Il primo ottobre 2019 la Gendarmeria pontificia ha compiuto un’irruzione per sequestrare computer e documenti confidenziali nei locali della sezione Affari Generali della Segreteria di Stato (ed in quelli dell’AIF, l’Autorità per le Informazioni Finanziarie, organismo indipendente incaricato della lotta al riciclaggio!). Qualche prelato liquidabile è saltato, tra cui mons. Mauro Carlino, che era stato il braccio destro del card. Becciu.
È giunto quindi l’atto finale, tipico anch’esso del governo bergogliano sin dal periodo argentino, quando le esecuzioni spettacolari mantennero un clima di paura considerato salutare: il 24 settembre 2020 papa Francesco, al termine di un burrascoso colloquio da una parte e dall’altra, «ha accettato le dimissioni» del card. Becciu dalle sue funzioni di Prefetto della Congregazione per le Cause dei Santi e lo informava ch’era stato privato di «tutti i diritti legati al cardinalato». E La Repubblica ha subito salutato il coraggio del papa, che non ha avuto paura di far pulizia ai massimi livelli, nonostante gli ostacoli posti da una Curia, che si opponeva alle riforme. Questo è chiaramente il messaggio, che si voleva lanciare: «Cacciandolo via, scrive Jean-Marie Guénois su Le Figaro del 25 settembre 2020, citando fonti vaticane molto informate, il papa ha lanciato un “segnale spettacolare” della pulizia, che sta attualmente conducendo contro la corruzione finanziaria in Vaticano “con lo stesso vigore proprio della sua battaglia per la trasparenza contro i casi di pedofilia”».
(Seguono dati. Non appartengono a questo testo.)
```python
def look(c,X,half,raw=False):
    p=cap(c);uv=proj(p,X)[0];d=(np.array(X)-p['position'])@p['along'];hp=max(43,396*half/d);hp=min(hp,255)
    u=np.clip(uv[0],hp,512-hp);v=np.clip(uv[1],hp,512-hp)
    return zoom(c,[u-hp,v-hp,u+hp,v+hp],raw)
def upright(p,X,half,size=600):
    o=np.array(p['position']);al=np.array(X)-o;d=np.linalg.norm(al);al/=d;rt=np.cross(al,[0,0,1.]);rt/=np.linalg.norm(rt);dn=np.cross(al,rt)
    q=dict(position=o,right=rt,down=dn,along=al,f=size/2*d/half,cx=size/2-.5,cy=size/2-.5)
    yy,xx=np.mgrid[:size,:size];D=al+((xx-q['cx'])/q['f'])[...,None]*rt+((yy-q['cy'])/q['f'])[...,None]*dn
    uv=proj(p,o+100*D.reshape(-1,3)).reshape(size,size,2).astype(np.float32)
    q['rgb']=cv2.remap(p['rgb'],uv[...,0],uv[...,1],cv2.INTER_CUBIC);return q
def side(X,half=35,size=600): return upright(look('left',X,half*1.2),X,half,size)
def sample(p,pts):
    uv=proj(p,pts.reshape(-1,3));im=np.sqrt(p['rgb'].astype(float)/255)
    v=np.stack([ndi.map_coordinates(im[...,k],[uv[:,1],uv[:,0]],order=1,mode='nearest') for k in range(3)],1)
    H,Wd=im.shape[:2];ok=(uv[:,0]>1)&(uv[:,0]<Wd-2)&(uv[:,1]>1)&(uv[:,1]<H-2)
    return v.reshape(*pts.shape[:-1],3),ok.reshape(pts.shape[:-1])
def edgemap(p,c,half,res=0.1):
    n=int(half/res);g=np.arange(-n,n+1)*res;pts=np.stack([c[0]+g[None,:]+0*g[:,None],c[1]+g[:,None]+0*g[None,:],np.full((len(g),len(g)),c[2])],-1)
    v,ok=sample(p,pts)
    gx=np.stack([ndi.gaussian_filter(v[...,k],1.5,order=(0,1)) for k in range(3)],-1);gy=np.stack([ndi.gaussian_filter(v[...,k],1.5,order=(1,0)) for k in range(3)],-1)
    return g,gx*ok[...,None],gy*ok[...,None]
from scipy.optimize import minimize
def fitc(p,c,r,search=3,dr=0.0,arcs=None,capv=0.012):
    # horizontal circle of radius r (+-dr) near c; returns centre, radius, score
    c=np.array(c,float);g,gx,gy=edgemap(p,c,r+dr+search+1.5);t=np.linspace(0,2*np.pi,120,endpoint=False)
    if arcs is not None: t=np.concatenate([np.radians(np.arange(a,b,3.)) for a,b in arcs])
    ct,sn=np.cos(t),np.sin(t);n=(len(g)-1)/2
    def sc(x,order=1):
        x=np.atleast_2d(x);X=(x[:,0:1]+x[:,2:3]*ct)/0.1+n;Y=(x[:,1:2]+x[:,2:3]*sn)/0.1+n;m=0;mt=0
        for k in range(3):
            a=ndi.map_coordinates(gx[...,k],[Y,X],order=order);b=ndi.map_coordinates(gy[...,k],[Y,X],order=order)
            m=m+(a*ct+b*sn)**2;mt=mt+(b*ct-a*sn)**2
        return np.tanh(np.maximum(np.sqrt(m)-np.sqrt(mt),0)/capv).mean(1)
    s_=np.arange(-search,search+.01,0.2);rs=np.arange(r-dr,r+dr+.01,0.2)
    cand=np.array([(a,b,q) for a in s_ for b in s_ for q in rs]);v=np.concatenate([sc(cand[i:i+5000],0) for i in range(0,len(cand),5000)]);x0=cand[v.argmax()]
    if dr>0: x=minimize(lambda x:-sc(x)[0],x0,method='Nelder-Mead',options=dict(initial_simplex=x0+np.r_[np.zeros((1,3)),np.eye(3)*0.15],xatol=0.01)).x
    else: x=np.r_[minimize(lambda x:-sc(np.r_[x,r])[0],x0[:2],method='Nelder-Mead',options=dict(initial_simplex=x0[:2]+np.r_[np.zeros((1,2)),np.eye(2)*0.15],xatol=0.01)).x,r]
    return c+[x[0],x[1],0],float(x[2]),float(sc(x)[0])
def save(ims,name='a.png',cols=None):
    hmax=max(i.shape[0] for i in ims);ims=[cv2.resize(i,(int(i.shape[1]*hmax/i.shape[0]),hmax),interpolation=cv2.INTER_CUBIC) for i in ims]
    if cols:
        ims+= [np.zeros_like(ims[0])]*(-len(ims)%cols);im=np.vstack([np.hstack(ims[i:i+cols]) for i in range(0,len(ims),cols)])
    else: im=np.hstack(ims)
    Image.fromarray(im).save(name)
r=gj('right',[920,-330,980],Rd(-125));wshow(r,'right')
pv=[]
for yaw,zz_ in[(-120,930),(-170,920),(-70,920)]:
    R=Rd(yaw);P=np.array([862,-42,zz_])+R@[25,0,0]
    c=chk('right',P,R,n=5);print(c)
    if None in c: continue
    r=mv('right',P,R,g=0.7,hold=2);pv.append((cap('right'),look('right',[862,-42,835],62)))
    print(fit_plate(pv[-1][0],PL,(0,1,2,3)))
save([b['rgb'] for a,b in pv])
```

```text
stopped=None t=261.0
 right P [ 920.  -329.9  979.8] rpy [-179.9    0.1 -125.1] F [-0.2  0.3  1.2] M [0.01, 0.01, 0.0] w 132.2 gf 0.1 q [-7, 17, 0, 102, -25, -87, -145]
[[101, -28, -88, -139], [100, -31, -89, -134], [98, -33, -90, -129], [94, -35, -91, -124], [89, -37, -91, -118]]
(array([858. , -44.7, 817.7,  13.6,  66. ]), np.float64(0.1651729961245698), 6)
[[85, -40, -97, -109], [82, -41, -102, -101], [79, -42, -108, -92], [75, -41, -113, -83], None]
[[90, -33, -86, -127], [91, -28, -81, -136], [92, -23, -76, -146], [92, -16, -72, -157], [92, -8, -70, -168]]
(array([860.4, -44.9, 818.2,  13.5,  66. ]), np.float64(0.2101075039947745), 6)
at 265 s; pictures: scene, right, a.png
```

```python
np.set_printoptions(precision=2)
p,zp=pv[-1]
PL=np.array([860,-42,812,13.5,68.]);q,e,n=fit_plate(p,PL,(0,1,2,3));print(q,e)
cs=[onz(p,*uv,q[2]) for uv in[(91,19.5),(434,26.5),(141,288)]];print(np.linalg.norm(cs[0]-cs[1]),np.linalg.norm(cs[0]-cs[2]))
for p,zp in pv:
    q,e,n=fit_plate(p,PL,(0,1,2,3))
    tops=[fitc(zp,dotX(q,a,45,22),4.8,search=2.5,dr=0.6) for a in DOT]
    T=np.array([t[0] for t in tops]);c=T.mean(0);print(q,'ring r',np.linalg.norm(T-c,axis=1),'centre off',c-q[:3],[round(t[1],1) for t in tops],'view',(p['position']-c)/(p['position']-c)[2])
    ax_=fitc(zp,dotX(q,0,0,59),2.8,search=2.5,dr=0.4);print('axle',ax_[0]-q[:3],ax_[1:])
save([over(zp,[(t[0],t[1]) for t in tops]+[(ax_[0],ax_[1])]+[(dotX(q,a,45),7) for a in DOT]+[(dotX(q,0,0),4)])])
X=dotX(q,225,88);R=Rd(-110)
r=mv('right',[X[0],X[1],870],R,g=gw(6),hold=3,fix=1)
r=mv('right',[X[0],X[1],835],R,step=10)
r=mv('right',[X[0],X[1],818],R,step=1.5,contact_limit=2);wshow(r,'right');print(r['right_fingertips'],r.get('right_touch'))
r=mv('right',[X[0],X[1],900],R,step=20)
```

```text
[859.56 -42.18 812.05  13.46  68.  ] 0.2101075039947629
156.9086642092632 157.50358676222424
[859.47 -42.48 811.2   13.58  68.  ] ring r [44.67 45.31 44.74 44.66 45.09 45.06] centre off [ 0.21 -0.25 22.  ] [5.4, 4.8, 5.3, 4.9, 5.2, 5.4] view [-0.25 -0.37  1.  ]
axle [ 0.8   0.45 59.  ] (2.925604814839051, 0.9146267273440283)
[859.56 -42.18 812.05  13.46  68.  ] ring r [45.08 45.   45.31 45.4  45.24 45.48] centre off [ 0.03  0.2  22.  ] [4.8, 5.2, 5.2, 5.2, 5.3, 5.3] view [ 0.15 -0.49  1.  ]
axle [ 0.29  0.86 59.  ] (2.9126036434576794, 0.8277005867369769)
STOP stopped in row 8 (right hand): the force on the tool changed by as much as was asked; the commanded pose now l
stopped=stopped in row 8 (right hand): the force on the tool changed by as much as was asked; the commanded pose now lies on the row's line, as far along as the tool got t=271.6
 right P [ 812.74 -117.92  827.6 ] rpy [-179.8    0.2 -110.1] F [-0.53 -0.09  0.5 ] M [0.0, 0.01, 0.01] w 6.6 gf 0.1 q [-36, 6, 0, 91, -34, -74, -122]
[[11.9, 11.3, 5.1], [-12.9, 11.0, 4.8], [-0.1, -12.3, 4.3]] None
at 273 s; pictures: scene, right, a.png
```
Al momento del siluramento, essendo proseguita l’inchiesta, i media di sinistra, L’Espresso e La Repubblica, avevano in stampa articoli, che riferivano di sospetti arricchimenti familiari. Becciu, il giorno dopo le proprie dimissioni, ha negato qualsivoglia malversazione: ammettendo d’aver inviato 100 mila euro alla Caritas diretta da suo fratello nella diocesi d’origine, Ozieri, ha affermato ch’essi sarebbero stati utilizzati correttamente. Di sicuro per «far fruttare» il denaro della Santa Sede, non ha mai esitato ad utilizzare meccanismi e circuiti finanziari complessi, coinvolgenti uomini d’affari a lui vicini.
Perché, in definitiva, bisogna capire che questa vicenda, un semplice episodio sullo sfondo, benché particolarmente spettacolare, nello svolgersi abituale di una modalità di governo estremamente caratterizzata, avviene in un contesto di inquietudini crescenti circa il futuro finanziario della Santa Sede, privata in particolare delle risorse statunitensi (per non parlare di quelle, sostanziose, provenienti dai musei vaticani, divenuti deserti a causa della crisi sanitaria).